[出典] "Development of HIV-Resistant CAR T Cells by CRISPR/ Cas-Mediated CAR Integration into the CCR5 Locus" Rothemejer FH [..] Tolstrup M. Viruses 2023-01-10. https://doi.org/10.3390/v15010202 [著者所属] Aarhus U.
 キメラ抗原受容体(CAR)T細胞を用いた養子免疫療法は、B細胞悪性腫瘍の治療に大きな成功を収めており、HIV感染症の治療戦略としても大きな可能性を秘めている。最近の抗HIV広域中和抗体(bNAb)の使用における進歩は、CAR T細胞の最適な抗原ターゲティングのための重要な情報を提供している。しかし、CD4+ CAR T細胞はHIVに感染しやすいことから、その治療可能性は限定されていた。
 デンマークの研究チームが今回、CRISPR/Cas9システムを用いてCAR発現カセットをHIV感染の宿主因子をコードするCCR5  遺伝子座に組み込むことにより、CARの組み込みとCCR5の破壊を同時に達成し、HIV感染に耐性のある (抗HIV) HIV特異的CAR T細胞を作製した。
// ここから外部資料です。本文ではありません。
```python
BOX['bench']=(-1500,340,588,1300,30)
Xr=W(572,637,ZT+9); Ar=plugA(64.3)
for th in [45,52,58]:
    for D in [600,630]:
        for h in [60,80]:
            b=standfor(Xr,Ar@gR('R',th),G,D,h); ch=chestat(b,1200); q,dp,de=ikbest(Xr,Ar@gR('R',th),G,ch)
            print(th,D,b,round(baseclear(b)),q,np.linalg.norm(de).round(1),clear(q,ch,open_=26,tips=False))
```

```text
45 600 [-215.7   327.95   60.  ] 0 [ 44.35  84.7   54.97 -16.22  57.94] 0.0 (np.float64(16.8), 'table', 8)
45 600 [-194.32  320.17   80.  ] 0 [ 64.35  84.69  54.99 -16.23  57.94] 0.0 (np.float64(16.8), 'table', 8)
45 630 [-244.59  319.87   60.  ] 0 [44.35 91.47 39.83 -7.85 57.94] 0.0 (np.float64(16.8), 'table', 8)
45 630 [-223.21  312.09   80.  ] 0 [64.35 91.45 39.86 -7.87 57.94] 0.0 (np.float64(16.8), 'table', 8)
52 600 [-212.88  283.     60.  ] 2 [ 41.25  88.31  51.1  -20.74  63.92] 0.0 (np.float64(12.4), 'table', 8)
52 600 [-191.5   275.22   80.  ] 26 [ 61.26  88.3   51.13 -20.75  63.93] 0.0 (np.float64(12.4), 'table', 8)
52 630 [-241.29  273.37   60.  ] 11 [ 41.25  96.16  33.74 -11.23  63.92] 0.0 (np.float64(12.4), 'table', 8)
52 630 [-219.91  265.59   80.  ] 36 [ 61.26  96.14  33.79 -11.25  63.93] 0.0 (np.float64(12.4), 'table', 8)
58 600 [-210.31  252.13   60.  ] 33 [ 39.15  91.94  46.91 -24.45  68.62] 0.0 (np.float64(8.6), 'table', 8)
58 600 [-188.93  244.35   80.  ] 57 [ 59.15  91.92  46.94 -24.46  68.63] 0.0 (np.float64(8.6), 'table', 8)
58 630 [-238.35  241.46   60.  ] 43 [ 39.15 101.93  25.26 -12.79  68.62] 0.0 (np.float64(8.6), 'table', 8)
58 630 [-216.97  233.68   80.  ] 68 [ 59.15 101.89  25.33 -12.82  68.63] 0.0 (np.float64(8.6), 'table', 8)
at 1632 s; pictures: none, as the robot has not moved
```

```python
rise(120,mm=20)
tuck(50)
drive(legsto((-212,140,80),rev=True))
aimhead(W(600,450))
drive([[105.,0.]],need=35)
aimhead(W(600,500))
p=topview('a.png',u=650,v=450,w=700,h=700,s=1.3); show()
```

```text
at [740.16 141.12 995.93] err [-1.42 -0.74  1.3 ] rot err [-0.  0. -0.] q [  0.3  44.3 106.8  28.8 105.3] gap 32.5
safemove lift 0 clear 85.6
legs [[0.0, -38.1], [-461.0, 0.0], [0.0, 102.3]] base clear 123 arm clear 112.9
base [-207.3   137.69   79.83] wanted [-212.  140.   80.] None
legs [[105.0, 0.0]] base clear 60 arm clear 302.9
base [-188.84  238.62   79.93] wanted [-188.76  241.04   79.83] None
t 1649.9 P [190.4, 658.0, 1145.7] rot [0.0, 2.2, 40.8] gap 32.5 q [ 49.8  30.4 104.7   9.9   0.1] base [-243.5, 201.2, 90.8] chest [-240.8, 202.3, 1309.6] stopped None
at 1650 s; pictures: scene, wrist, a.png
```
 この抗HIV CAR T細胞は、臨床的に強力なbNAb 10-1074の一本鎖可変フラグメント(scFv)を抗原ターゲティングドメインとして利用し、in vitro でHIV感染細胞を特異的に溶解することを確認した。また、抹消血単核細胞を用いたヒト化HIV感染モデルマウスでは、抗HIV CAR T細胞が増殖し、HIVの感染を一過性に抑制した。